Et en vertu de ce peu de confiance accordé à la population, le pouvoir exécutif (celui qui gouverne aujourd’hui comme ceux qui l’ont précédé par le passé) a pris pour habitude ne pas toujours dire la vérité.

Nous en avons une illustration avec les messages contradictoires concernant les masques de protection. Alors qu’ils semblent s’avérer particulièrement efficaces pour lutter contre la propagation du virus, le discours officiel, au tout début du confinement, s’est attaché à minimiser leur utilité. 

C’est utile aux soignants, affirmait le gouvernement, mais l’individu lambda, lui, n’en a pas besoin. Au contraire, le masque était plus un problème qu’une solution nous expliquait-on alors.

Aujourd’hui, on sait qu’il s’agissait vraisemblablement de masquer la pénurie de stocks dont disposait la France. Et ça, parce que certains, parmi nos dirigeants, ont sans doute craint qu’on leur reproche de ne pas avoir anticipé.

Le résultat de ces petits arrangements avec la vérité est qu’un nombre de plus en plus important de nos concitoyens nourrissent une méfiance à priori envers le pouvoir en place. Ils le soupçonnent systématiquement de louvoyer et d’avoir une intention cachée. 

Par exemple, concernant la chloroquine, les hypothèses les plus farfelues ont circulé pour expliquer les réticences du gouvernement à en autoriser la prescription.

"C’est un médicament pas cher, affirmaient certains, ça n’arrange pas les laboratoires pharmaceutiques de le fabriquer. Ils ne vont pas gagner d’argent. C’est pour cette raison qu’on ne veut pas l’autoriser".

D’autres ont avancé la rivalité entre le mari de l’ex-ministre de la santé, Agnès Buzyn, et le professeur Didier Raoult. C’était donc le caprice d’un puissant qui bloquait l’autorisation et la diffusion d’un médicament présenté alors comme un remède miracle. 

La défiance a priori peut rapidement tourner au complotisme

La même défiance s’exprime suite à la décision d’Emmanuel Macron de rouvrir les écoles à partir du 11 mai.

Pour justifier cette décision, le chef de l’Etat a expliqué qu’il s’agit d’éviter à des enfants en décrochage scolaire, notamment dans les quartiers et milieux défavorisés, d’être pénalisés plus longtemps. 

Mais la machine à soupçons s’est aussitôt mise en route : "Pas du tout. Pensez-vous. Ce que veut le président, c’est mettre les enfants à l’école pour remettre les parents au travail afin de faire redémarrer l’économie. Parce qu’il n’a que ça en tête, Emmanuel Macron, faire bosser les gens pour faire de l’argent !"

Face à cette défiance, on peut voir que le pouvoir exécutif essaie de se décharger un peu de ses responsabilités. Pendant plusieurs semaines, il s’en est remis à la parole des scientifiques. C’était uniquement sur leurs conseils que les décisions étaient prises.

Aujourd’hui, le président de la République semble avoir repris la main. Il a décidé la réouverture des écoles le 11 mai contre l’avis du Conseil Scientifique. 

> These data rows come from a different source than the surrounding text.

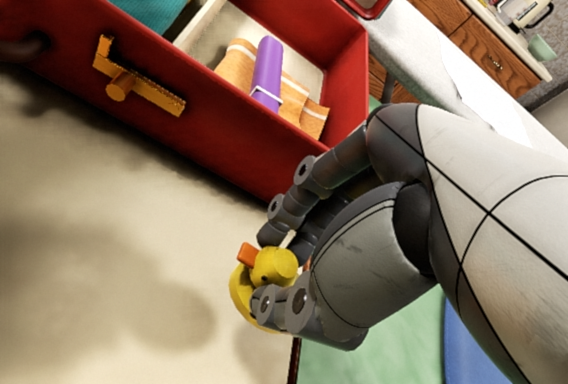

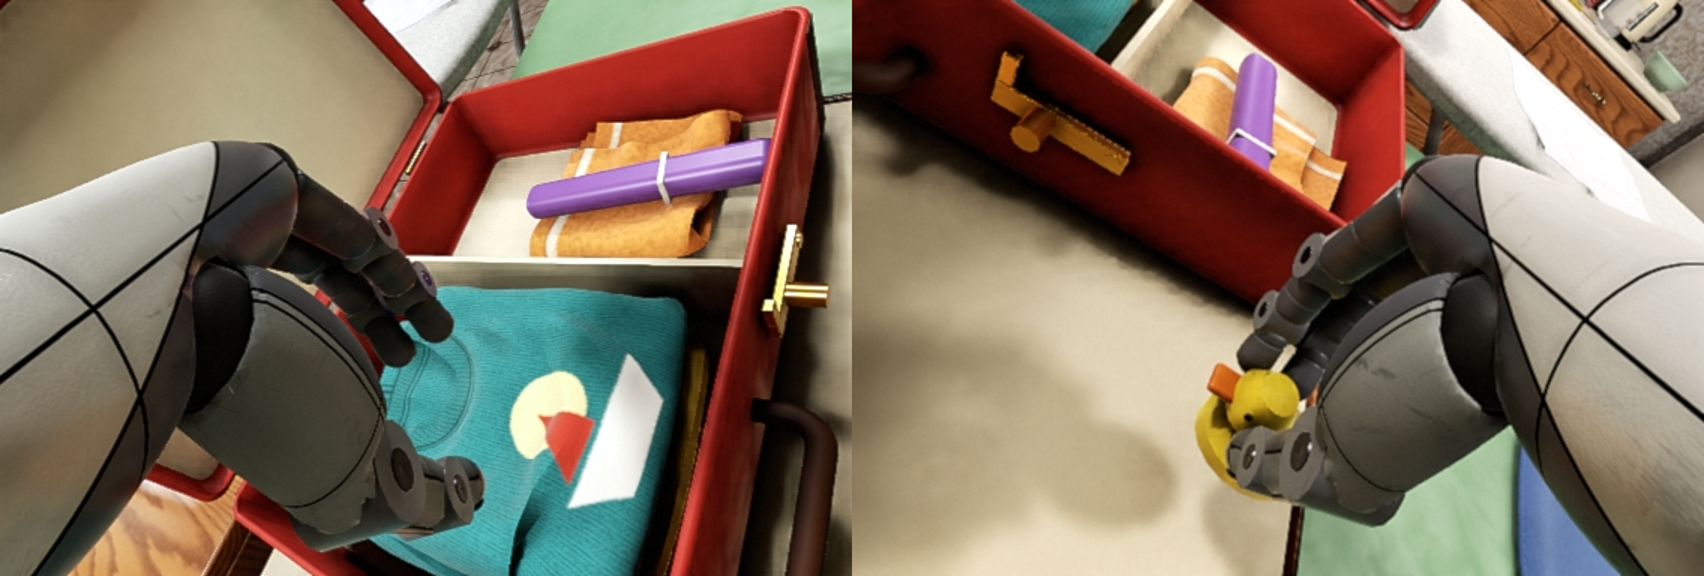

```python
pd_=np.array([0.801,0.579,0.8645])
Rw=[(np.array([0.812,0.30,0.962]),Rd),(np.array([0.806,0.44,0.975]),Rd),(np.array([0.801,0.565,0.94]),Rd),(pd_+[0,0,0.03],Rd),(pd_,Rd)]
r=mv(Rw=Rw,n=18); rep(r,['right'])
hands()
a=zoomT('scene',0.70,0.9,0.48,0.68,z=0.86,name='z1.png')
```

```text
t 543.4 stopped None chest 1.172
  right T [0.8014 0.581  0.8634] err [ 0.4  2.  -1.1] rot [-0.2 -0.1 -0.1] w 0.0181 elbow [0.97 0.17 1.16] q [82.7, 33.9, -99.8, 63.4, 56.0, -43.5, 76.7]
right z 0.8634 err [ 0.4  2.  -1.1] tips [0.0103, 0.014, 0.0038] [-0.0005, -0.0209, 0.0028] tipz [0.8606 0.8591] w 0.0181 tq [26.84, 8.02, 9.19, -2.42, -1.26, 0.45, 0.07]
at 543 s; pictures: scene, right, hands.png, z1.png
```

Mais face au risque que représente cette décision et pour répondre à l’avance au procès qui lui est fait de vouloir redémarrer l’économie à tout prix, il a décrété que la reprise des cours aurait lieu uniquement sur la base du volontariat.

Ce sont donc les parents qui vont décider de renvoyer ou pas leurs enfants en classe.

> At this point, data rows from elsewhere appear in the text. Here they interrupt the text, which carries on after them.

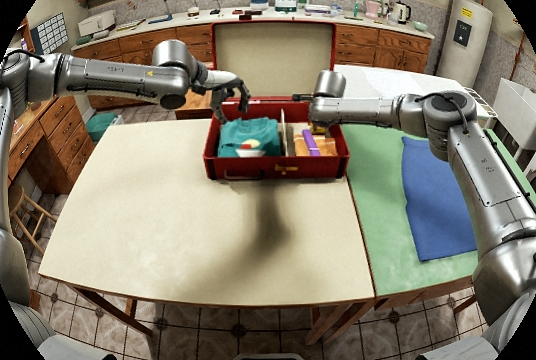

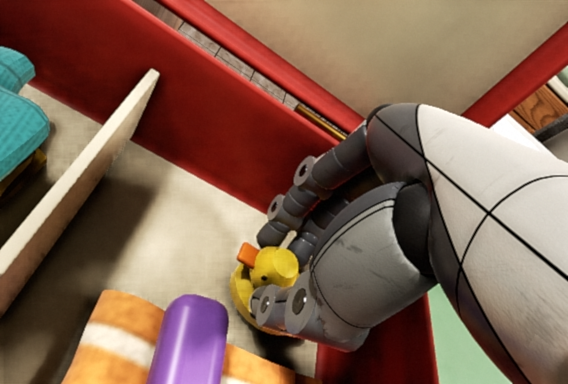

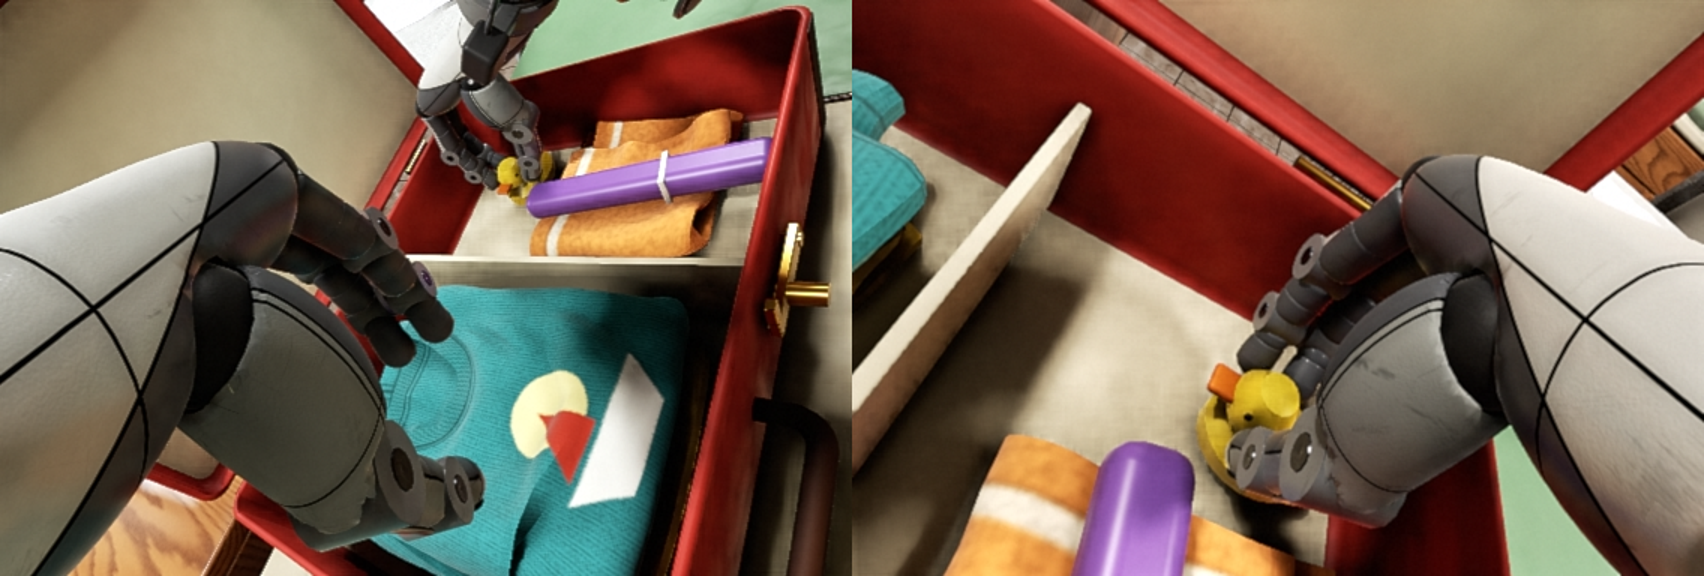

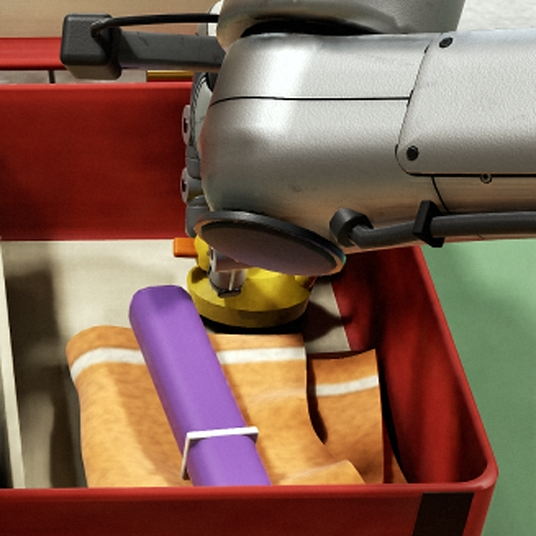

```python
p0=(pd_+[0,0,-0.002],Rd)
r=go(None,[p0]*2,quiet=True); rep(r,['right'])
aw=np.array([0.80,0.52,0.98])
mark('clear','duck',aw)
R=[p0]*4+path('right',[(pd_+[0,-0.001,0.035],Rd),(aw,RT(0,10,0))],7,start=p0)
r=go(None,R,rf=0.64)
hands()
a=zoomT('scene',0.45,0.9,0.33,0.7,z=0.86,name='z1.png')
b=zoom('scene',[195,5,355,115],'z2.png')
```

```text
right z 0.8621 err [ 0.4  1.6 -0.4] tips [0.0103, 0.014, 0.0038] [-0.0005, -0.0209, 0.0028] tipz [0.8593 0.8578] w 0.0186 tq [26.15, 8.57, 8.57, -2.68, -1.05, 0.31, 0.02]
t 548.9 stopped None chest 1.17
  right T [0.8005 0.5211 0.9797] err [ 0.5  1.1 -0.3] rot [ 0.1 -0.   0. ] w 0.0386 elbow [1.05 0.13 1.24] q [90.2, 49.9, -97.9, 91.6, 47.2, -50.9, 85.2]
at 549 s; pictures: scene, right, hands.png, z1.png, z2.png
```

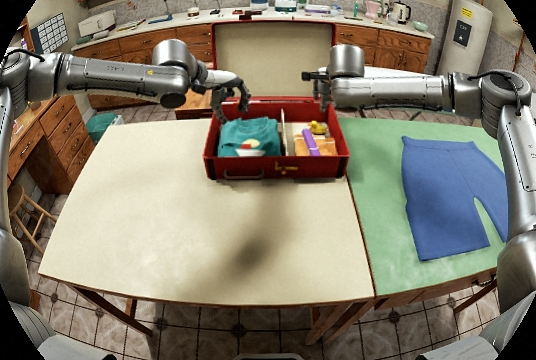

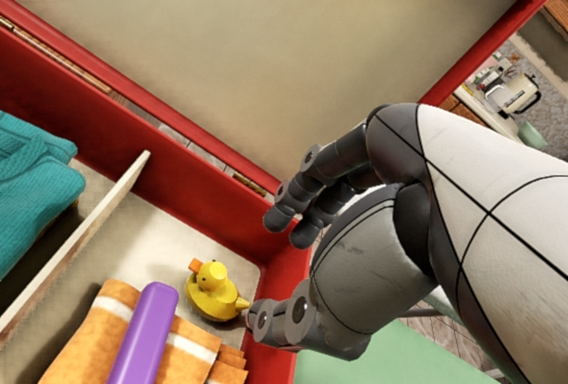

Au-delà de la confusion que tout ça crée, aujourd’hui, dans la gestion de cette crise, nous savons qu’après coup, l’exécutif devra rendre des comptes. C’est la règle en démocratie. 

Et il lui sera fait des procès de toutes sortes, juridiques comme politiques.

Certains seront sans doute légitimes. D’autres relèveront, à tort ou à raison, du procès d’intention.